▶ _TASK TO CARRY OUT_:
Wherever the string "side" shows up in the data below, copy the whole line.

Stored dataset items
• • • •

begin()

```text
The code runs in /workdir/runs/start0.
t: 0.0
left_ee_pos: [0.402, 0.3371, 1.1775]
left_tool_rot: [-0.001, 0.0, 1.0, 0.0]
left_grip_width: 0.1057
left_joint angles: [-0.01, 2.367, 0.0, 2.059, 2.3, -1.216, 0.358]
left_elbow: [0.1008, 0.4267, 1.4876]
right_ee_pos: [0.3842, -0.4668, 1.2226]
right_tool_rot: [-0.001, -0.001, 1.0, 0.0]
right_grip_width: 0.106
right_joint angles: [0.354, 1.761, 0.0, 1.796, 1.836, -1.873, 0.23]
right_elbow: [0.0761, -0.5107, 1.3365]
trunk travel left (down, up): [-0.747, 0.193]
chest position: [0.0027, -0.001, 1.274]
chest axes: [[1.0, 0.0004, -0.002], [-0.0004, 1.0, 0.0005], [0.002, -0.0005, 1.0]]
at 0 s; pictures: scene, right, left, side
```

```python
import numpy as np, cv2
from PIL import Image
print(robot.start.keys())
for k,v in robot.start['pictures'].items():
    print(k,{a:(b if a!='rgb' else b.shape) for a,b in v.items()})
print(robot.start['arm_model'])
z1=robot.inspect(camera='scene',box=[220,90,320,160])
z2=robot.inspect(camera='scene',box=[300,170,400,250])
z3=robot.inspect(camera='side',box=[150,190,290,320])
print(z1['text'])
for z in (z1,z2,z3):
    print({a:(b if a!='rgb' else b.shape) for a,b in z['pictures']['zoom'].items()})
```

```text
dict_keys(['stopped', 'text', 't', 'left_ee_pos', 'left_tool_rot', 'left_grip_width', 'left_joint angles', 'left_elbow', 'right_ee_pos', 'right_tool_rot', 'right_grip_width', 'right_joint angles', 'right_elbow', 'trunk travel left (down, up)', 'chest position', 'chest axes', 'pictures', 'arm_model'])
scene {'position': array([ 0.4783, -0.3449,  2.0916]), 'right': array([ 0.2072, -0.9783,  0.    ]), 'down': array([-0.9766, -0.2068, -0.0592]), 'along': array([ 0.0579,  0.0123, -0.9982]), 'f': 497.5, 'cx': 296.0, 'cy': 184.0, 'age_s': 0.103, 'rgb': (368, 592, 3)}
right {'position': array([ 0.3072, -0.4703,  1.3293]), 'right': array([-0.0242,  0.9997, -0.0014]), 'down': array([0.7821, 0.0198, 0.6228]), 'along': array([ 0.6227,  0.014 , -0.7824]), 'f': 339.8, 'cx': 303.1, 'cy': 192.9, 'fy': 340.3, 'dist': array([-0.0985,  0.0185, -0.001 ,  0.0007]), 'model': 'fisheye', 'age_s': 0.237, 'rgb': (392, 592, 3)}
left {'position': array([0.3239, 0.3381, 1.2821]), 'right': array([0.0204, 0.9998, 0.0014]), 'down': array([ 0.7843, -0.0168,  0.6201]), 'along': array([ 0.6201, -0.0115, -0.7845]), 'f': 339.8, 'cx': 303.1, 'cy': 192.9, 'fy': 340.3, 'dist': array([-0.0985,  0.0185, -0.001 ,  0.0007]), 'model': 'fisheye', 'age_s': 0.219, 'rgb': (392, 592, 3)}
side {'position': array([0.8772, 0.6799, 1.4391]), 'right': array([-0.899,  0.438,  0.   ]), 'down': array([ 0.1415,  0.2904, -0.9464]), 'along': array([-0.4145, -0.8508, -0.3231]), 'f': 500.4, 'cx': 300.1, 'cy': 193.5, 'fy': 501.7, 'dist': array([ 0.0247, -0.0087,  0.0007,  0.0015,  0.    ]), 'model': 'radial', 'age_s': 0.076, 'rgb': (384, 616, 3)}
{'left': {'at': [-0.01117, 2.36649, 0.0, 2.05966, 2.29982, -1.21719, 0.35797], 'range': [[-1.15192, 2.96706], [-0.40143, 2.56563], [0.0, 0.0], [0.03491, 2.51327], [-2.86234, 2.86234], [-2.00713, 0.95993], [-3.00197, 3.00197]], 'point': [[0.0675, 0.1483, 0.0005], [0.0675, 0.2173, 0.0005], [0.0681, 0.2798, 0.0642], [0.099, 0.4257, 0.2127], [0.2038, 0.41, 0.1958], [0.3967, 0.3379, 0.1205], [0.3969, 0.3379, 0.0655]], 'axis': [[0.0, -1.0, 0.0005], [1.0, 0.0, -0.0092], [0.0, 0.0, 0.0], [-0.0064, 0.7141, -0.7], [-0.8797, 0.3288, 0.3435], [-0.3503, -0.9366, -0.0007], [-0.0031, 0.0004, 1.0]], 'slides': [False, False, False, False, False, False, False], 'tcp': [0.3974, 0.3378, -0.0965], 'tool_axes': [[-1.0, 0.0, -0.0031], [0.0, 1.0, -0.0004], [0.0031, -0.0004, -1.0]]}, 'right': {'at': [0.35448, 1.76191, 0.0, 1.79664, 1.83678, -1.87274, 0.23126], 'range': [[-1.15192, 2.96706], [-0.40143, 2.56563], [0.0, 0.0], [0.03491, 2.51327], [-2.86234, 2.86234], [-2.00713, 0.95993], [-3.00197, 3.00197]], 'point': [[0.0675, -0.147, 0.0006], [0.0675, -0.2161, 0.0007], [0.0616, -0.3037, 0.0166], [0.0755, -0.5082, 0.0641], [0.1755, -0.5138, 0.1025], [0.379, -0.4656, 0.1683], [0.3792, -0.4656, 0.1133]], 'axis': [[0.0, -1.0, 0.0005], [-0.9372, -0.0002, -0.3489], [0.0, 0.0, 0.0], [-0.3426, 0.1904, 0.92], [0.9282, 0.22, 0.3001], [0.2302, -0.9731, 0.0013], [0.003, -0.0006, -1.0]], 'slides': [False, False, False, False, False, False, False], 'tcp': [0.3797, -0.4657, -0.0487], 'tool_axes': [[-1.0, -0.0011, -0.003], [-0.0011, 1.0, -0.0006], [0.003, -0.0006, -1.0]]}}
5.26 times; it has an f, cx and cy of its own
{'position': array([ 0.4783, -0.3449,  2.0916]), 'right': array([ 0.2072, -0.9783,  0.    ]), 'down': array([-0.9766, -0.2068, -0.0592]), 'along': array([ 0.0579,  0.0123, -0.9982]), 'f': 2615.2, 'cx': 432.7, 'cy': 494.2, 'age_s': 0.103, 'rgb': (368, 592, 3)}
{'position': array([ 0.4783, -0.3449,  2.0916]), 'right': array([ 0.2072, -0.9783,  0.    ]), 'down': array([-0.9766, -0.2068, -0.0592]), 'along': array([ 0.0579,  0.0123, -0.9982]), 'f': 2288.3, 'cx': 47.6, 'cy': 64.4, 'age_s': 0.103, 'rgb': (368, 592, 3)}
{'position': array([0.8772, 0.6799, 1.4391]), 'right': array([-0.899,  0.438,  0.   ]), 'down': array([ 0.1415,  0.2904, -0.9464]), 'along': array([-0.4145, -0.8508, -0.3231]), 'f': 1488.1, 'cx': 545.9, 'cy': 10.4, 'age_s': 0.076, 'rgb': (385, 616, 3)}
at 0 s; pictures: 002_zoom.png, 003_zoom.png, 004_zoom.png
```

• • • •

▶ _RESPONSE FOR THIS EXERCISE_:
at 0 s; pictures: scene, right, left, side
z3=robot.inspect(camera='side',box=[150,190,290,320])
side {'position': array([0.8772, 0.6799, 1.4391]), 'right': array([-0.899,  0.438,  0.   ]), 'down': array([ 0.1415,  0.2904, -0.9464]), 'along': array([-0.4145, -0.8508, -0.3231]), 'f': 500.4, 'cx': 300.1, 'cy': 193.5, 'fy': 501.7, 'dist': array([ 0.0247, -0.0087,  0.0007,  0.0015,  0.    ]), 'model': 'radial', 'age_s': 0.076, 'rgb': (384, 616, 3)}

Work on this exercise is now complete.